Tuesday, December 29, 2009

The Baptism

I was very active at the church when I was young. I remember I was the youngest member in the Christmas caroling team, I was active in the church activities and participated in all performances like drama, dance, choir, and etc but it was all before I entered university. After that I was totally disengaged, shame on me.

When Charlotte was born, I did think about getting her baptised but back then I was overwhelmed as a new mother and with all the new motherhood responsibilities. I strayed very far away from God and I didn't think I was able to guide her the Christianity way. I started Charlotte at Sunday School just a few months ago and I also started to pick up a little responsibility at church. My parents then suggested Charlotte's baptism during Christmas since my "soon-to-be" sister-in-law will also get baptised during that day. We considered and we agreed.



It is my responsibility now to guide her and upbringing her with God's words and the Christian way. God help me.

Sunday, December 27, 2009

Merry Christmas - from us!

This picture was taken on Christmas eve, we were all ready for the Christmas Eve service at the church.


Charlotte attended 80% of the Christmas Eve service last year, she was sleepy before the clock strike 12am and so we left without wishing everyone Merry Christmas. This year, Charlotte was all excited and looked forward going to church. She was more excited to get all dressed up more than anything else actually and I had to stop her from opening up the presents under the Chritsmas tree that night too. She behaved very well at the church that night, and she enjoyed the night as much as we all did. This is the time of the year that I am glad that all the "baby episode" is over!


Merry Christmas and have a God blessed New Year ahead!

Monday, December 21, 2009

Home For Christmas!

Yes, it definitely feels good to be home. My trip back home was quite disastrous and I tried not to cry thinking of the possibility of missing Christmas and loosing all my belongings in the checked-in luggage. But thank God all is over now and I came home just in time for Christmas!

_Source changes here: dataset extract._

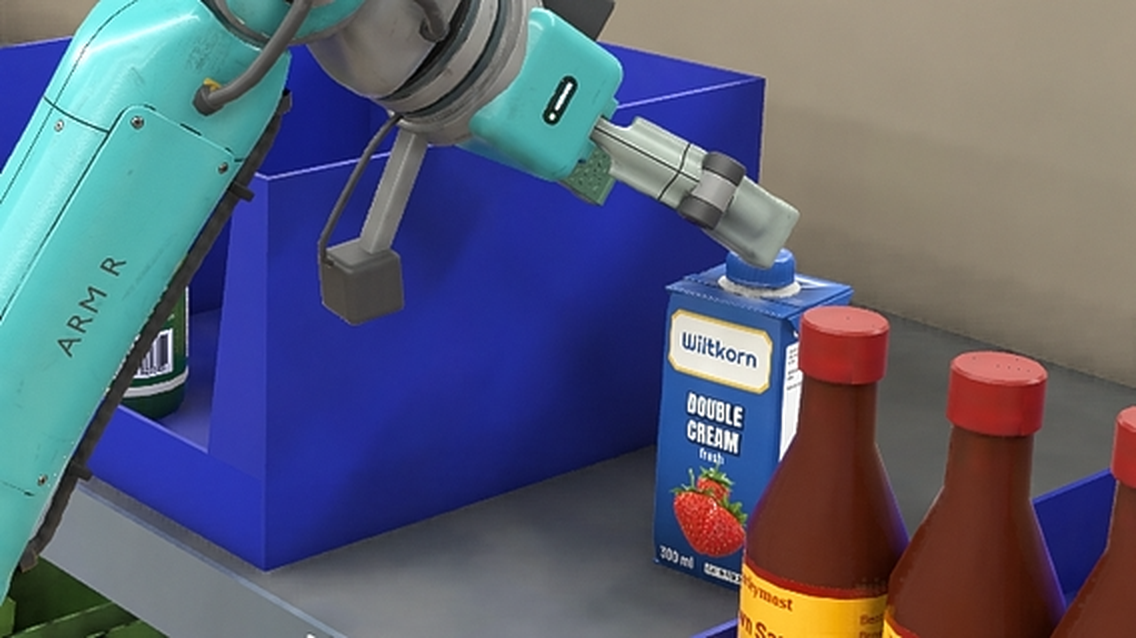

All Charlotte said when she saw me at the airport was "Mommy, I missed you!" with teary eyes...just to cut the story short, we were all just glad that I made it home before Christmas. The next day, Charlotte had her Christmas performance at church. What we didn't know was there was also the award presentation during the service for the winners throughout the whole year, in all contests. So Charlotte was also on the award recipient list as she won in the recent singing competition.

Her first trophy, effort of her own (I was away during that competition) and I am absolutely proud of her.

Can't wait till Christmas!

Sunday, December 13, 2009

Update From Home

I called home last Sunday night to check out how's everything going back there and I got a good news but I did a poor job in handling that news.


The good news was, everything was alright and Charlotte even won the church Christmas singing competition! It was a duet for ages 3-6 and 2 teams were announced as the winner for that age group, Charlotte's was one of them!


I was so excited when Pat told me that and I asked to talk to Charlotte, didn't know that it was a bad move! (I asked Pat days before did Charlotte requested to call me because she told me that she would call me if she misses me before I left. Pat told me he did ask her but all she said was "call tomorrow"). When Pat passed the phone to Charlotte all I heard was sad, sad sobbing. I kept telling her that I got her lots of toys and dresses for her and how proud I was of her achievement in that singing competition but there was no response from her other than the sobbing. It was really heart broken listening to that sobbing and I didn't know what was the magic word to say to make it right. I told her that I love her and I miss her lots before I hang up.


A minute later, I sms Pat to find out if she was already alright. The reply was "no more cry, playing bubble now". Now I know why she didn't want to call me - she was really trying to hold back or avoid her feeling and emotion.


Thank goodness, and I am confident now that Pat is able to take care of her when I am not around. I just need to learn to relax and let go sometimes.

Friday, December 11, 2009

Away From Home

I haven't been traveling on business since July 2007 and now I am writing this from 10K miles away from home. I still remember how difficult it was for both Charlotte and myself back then, mostly after the trip. She was practically all over me and glued to me 24x7. She was only 20months old back then, but she is now 4 year old and I had a lot of talking to do before I leave just to make sure she understands.

I took last Friday off and our family spent a weekend in KL. I broke the news to Charlotte when she was really happy and enjoying the shopping trip. I didn't tell her the whole story in one try, but only adding more facts after each day. She slowly accepted the fact that I won't be home during that period of time, but mommy has all the back-up plans arranged for her.

I reminded her everyday before I left, and I was glad that she gave me all positive responses every time. I didn't have her to send me to the airport but she gave me a big hug before I left and said "媽媽﹐ 路上小心, I love you!". It was the best assurance I could ever get, don't you agree with me?

I know she will be ok as I have Patrick, my mom and my sister in law all lined up and ready to take care of her when I'm away. I also prepared small treats and presents and Patrick will only give to her if she is acting way too difficult to convince. Will see how many left when I go home.